A key part of the federal government’s narrative about the epidemic of addiction and overdose deaths in the U.S. has been that it is driven by doctors and other clinicians overprescribing opioid painkillers. That story line is false — and was never true.
The Centers for Disease Control and Prevention has traditionally relied on death certificate data compiled by the National Center for Health Statistics for its data on overdose deaths, organized as Underlying Cause of Death data using codes from the International Classification of Diseases.

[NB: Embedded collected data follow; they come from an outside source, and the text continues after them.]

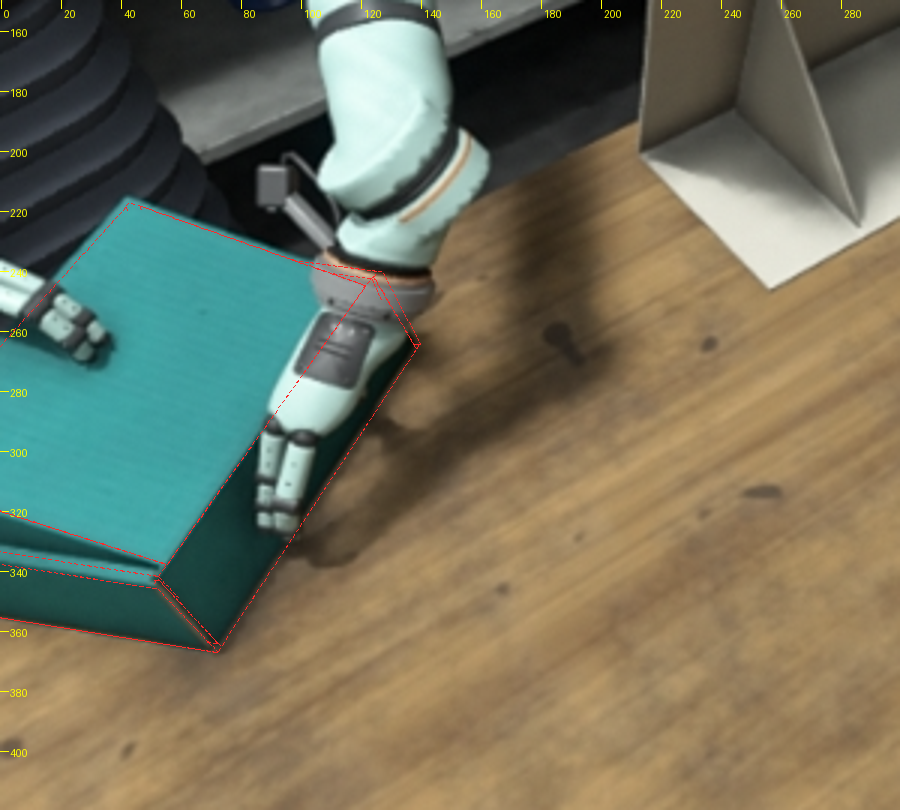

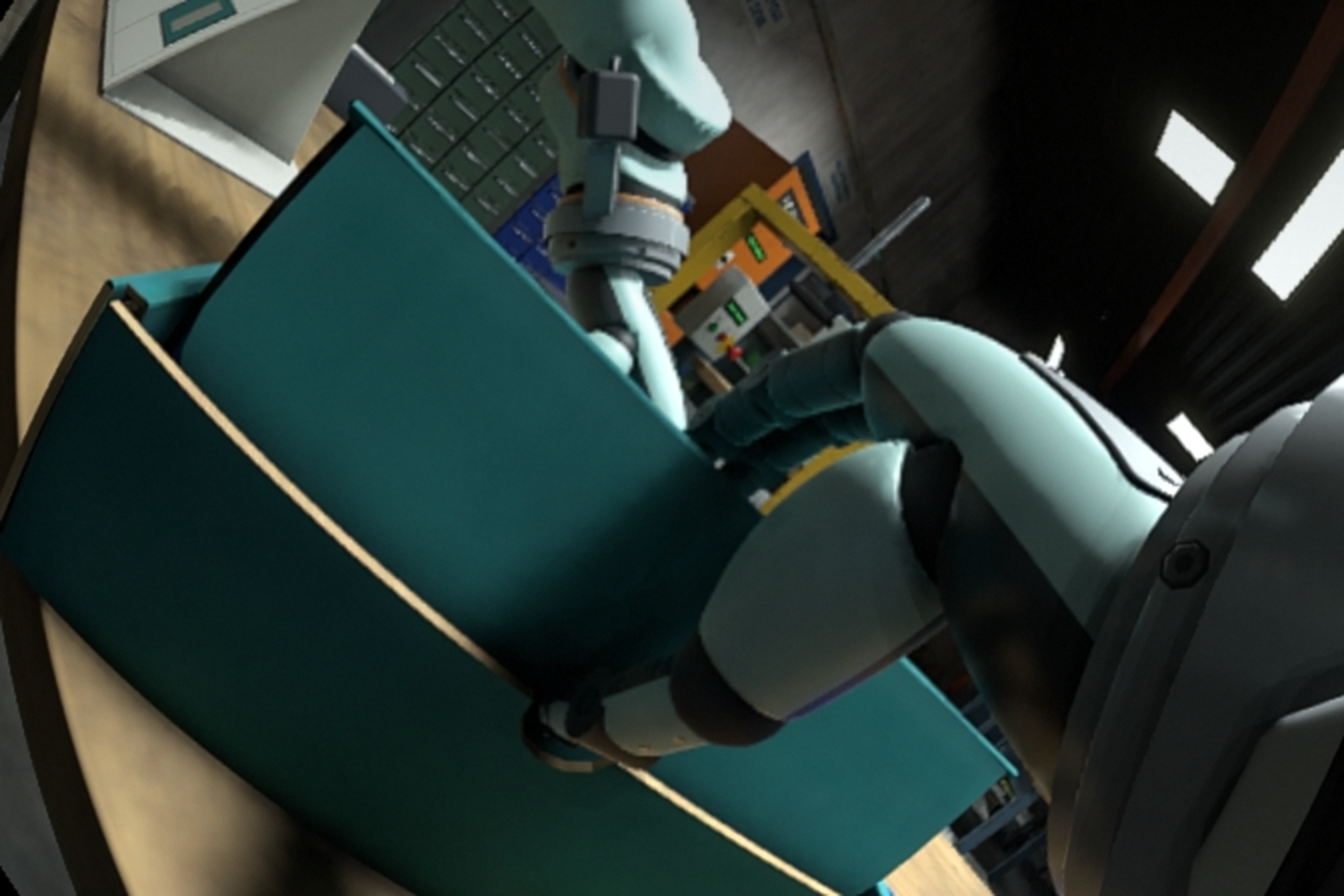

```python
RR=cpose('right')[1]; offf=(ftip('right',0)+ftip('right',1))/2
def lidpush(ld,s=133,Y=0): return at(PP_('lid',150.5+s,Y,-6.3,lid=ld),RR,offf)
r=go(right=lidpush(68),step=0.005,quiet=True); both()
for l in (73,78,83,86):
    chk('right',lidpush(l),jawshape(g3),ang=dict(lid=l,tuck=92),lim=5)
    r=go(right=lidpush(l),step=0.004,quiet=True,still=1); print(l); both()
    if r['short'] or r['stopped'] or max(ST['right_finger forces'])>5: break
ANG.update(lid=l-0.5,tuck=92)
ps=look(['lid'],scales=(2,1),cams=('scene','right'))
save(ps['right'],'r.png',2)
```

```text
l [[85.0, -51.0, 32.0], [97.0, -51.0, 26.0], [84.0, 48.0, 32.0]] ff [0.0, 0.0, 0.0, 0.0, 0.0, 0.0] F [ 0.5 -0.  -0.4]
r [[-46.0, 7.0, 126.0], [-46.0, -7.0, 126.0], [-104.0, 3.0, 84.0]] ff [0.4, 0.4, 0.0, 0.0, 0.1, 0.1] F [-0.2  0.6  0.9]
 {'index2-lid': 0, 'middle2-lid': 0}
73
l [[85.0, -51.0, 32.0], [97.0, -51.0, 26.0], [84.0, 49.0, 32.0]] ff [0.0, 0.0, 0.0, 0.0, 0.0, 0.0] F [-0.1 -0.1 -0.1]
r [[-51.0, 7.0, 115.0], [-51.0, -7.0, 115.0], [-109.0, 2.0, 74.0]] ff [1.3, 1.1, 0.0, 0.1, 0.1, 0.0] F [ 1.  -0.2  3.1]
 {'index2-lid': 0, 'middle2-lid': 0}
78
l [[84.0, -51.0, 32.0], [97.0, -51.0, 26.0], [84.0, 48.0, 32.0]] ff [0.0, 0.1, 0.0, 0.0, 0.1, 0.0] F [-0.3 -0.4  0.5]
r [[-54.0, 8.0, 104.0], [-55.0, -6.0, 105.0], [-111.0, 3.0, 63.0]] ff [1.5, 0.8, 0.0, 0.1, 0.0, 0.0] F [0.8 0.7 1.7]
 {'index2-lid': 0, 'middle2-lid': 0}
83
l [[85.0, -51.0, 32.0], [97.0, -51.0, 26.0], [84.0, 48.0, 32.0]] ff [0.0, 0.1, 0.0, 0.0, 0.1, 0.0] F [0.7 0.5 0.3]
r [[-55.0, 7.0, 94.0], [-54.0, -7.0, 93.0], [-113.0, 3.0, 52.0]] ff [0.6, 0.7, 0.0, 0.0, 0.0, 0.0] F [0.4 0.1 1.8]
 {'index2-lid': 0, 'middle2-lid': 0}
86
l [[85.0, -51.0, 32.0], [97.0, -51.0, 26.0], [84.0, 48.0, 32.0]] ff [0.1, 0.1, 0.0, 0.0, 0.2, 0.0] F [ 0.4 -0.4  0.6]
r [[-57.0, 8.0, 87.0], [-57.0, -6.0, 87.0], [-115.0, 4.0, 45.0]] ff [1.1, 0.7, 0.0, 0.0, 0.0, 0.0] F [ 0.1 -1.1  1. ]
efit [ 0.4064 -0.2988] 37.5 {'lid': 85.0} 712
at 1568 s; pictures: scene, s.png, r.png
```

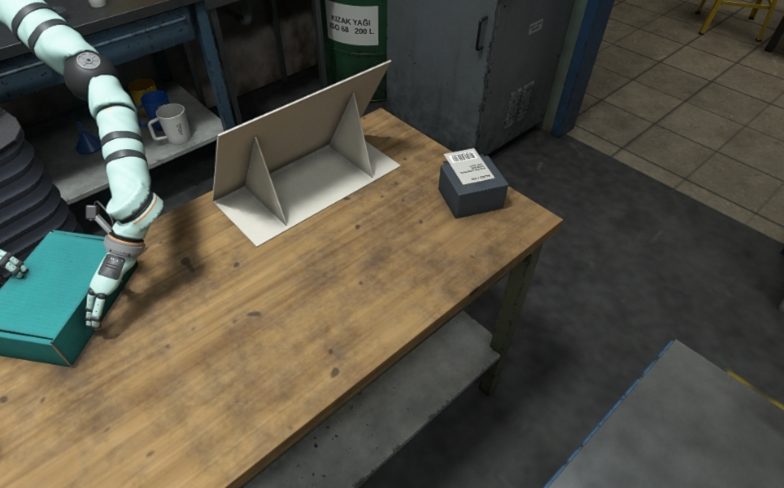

In 2018, however, the CDC and the U.S. Bureau of Vital Statistics were forced to admit that they had been misattributing deaths involving illegal street fentanyl to deaths caused by “prescription” drugs. When this error was corrected, the number of deaths in which a prescription drug was reported dropped by half.
As a health care writer and advocate for people in pain, I communicate with patients and clinicians every week. What I see is that pain medicine in the U.S. is failing both patients and clinicians, largely due to the CDC’s faulty narrative and the DEA’s harassment and prosecution of clinicians for legally and ethically prescribing opioid painkillers to their patients. The result? Millions of Americans living with severe chronic pain are being denied safe and effective pain management with prescription opioids, deserted by doctors afraid of being targeted and persecuted by DEA and state medical boards.